L'INPN rattache 7 périmètres de protection ou d'inventaire à Fry — 1 site Natura 2000, 1 ZNIEFF de type 1 et 4 ZNIEFF de type 2 — un maillage bien structuré. La surface communale intersectant Natura 2000 atteint 5,5 hectares.
Le volume de données GBIF pour Fry atteint 2 027 observations, support utile à la connaissance locale de la faune et flore. L'espèce la plus signalée est Platanthere a fleurs verdatres (49 observations), devant Orchis pourpre.
L'eau potable distribuée à Fry présente, avec une conformité globale excellente (100,0 %) sur 170 analyses du contrôle sanitaire sur le dernier bilan sanitaire. 1 point de mesure physico-chimique des rivières est actif à Fry.
La qualité de l'air à Fry ressort en moyenne sur la classe ATMO « moyen », mesuré par l'AASQA Atmo Normandie — polluant dominant: ozone (O₃). Sur l'année, 12 journées sont référencées, dont 1 jour bon et 1 jour dégradé.
Le ciel nocturne de Fry bénéficie d'une pollution lumineuse faible (classement « hors tache lumineuse (non détectable) » (radiance VIIRS moyenne: 0,4 nW/cm²/sr), évolution -24,5 % sur la décennie (tendance en baisse)) — un atout pour l'observation astronomique amateur comme pour la faune nocturne. Le territoire reste hors des grandes taches lumineuses nationales, condition favorable à un ciel préservé.

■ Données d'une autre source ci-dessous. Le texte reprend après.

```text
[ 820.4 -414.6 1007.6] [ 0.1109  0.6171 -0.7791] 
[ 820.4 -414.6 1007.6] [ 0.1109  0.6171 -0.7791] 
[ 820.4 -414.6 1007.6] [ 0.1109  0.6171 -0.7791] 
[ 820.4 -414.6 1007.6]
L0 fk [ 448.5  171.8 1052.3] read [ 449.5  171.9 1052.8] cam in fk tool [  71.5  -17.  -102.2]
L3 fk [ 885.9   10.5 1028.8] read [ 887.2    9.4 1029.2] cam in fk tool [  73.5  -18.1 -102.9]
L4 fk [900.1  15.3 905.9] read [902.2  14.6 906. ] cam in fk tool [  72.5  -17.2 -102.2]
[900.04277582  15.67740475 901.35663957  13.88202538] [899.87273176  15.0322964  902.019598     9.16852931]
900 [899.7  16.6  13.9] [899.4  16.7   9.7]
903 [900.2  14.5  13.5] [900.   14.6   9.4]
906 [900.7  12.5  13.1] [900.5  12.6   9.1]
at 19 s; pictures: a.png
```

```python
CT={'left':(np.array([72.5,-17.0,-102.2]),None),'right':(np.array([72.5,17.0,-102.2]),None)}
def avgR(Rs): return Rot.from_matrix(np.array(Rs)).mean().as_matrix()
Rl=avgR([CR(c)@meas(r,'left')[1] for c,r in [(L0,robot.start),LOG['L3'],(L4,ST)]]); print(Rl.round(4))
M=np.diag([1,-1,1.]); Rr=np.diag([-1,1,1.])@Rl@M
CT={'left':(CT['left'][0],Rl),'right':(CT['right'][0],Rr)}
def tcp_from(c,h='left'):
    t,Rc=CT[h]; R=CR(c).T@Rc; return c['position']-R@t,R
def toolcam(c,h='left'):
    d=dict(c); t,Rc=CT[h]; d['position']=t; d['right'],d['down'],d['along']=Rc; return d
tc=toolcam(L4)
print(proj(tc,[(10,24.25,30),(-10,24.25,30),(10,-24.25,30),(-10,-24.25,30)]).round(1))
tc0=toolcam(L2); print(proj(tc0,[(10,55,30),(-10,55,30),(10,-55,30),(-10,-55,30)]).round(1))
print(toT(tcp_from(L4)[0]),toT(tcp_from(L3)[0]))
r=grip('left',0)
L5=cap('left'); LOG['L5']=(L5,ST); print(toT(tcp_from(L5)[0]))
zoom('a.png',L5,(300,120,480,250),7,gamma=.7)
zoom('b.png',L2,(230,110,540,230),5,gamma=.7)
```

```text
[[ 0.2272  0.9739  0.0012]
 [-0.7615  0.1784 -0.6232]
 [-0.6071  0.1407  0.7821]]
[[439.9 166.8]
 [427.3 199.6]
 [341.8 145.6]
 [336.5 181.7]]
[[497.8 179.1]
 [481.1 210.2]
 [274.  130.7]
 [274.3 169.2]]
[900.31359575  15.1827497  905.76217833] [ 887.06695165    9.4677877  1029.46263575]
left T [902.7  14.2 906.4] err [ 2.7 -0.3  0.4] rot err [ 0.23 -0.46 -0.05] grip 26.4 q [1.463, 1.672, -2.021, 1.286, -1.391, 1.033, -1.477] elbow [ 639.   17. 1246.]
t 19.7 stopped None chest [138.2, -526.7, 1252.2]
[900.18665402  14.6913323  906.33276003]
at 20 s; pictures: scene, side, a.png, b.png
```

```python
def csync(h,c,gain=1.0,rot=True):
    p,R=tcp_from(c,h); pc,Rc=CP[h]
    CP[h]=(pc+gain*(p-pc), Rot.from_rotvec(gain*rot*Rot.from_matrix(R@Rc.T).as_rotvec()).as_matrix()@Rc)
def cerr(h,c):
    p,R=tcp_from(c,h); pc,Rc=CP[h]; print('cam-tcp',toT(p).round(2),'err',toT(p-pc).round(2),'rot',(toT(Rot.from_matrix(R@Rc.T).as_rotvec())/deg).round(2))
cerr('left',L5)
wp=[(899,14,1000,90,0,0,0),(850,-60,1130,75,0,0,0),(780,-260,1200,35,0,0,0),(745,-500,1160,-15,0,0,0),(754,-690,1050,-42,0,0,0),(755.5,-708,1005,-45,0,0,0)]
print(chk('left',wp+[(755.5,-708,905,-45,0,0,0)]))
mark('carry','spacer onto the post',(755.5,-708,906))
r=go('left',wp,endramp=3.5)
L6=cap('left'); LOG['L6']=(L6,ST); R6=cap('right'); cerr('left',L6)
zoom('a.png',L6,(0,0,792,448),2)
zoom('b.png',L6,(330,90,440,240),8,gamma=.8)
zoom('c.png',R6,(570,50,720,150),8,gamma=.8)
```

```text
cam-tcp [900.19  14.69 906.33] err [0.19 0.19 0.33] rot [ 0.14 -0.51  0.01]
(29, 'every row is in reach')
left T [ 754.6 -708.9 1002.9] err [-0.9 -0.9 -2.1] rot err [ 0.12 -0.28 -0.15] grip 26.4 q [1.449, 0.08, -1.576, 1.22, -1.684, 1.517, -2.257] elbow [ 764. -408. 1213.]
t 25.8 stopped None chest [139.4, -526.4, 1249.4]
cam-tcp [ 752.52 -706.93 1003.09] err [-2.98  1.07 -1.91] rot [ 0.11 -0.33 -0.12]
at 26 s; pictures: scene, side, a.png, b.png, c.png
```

La lecture environnementale se complète à l'échelle régionale: Fry est une commune de Normandie, entre haies, prairies et plateaux. Fry est dans un relief de plaine, à 145 m d'altitude en moyenne: un cadre physique qui explique les équilibres environnementaux observés.
- Arrêtés CatNat 2
- Espaces naturels protégés 7
- Observations naturalistes 2 027
- Qualité de l'air 2,0 /4
Qualité de l'air de Fry
Indice ATMO : Moyen le 16/05/2026
Indice journalier publié par Atmo Normandie selon les modalités de l'arrêté du 10 juillet 2020 (5 polluants surveillés : NO₂, O₃, PM10, PM2.5, SO₂).
Sous-indices par polluant
- NO₂ — Dioxyde d'azote 1/6 Bon
- O₃ — Ozone 2/6 Moyen
- PM10 — Particules fines 1/6 Bon
- PM2.5 — Particules très fines 1/6 Bon
- SO₂ — Dioxyde de soufre 0/6
Source : Atmo France — fédération des AASQA agréées par le ministère de la Transition écologique. atmo-france.org
La qualité de l'air influence les conditions d'accès aux soins de Fry (asthme, allergies, maladies respiratoires).
Biodiversité et zones naturelles
Sur Fry, 7 espaces bénéficient d'un statut de protection ou d'inventaire écologique, mêlant zonages européens Natura 2000 et inventaires ZNIEFF.
Natura 2000 (Habitats) (1)
ZNIEFF type 1 (1)
ZNIEFF type 2 (4)
Source :
2 027 observations scientifiques documentent la biodiversité locale, avec les plantes comme principal groupe observé.
2 027 observations naturalistes répertoriées
Top 50 des espèces les plus observées
Source : GBIF — données d'observations dans un rayon approximatif de la commune.
Air, déchets et éclairage
L'indice ATMO moyen enregistré de Fry s'établit à 2,0/4 sur 12 jours de mesure, avec une qualité dominante « Moyen ».
8% des 12 journées mesurées affichent une qualité d'air « bonne »; 8% tombent en dégradé ou mauvais.
Parmi les polluants mesurés (NO₂, O₃, PM10, PM2.5, SO₂), le O3 est celui dont la concentration moyenne tire l'indice local vers le haut.
Données fournies par Atmo Normandie (association agréée de surveillance de la qualité de l'air). Période : 2025-02 à 2026-01.
Source : Indice ATMO quotidien par commune — Atmo France — ODbL 1.0
Le Cerema classe Fry en catégorie « Hors tache lumineuse (non détectable) » pour la luminosité nocturne — signal lumineux très faible — commune hors des taches urbaines.
Évolution de la radiance nocturne mesurée par satellite VIIRS entre 2014 et 2024: moyenne de 0,4 nW/cm²/sr, évolution -24,5% — nette baisse (commune plus sombre).
Données : Cerema — satellite VIIRS Day/Night Band. La radiance mesure la lumière nocturne vue depuis l'espace. Une baisse indique une réduction de la pollution lumineuse (extinction, rénovation LED).
Source : Cerema — Cartographie nationale des pratiques d'éclairage nocturne — Cerema (Pôle satellite) — Licence Ouverte v2.0
Énergie
Fry consomme 553 MWh d'énergie, soit 4,0 MWh par habitant.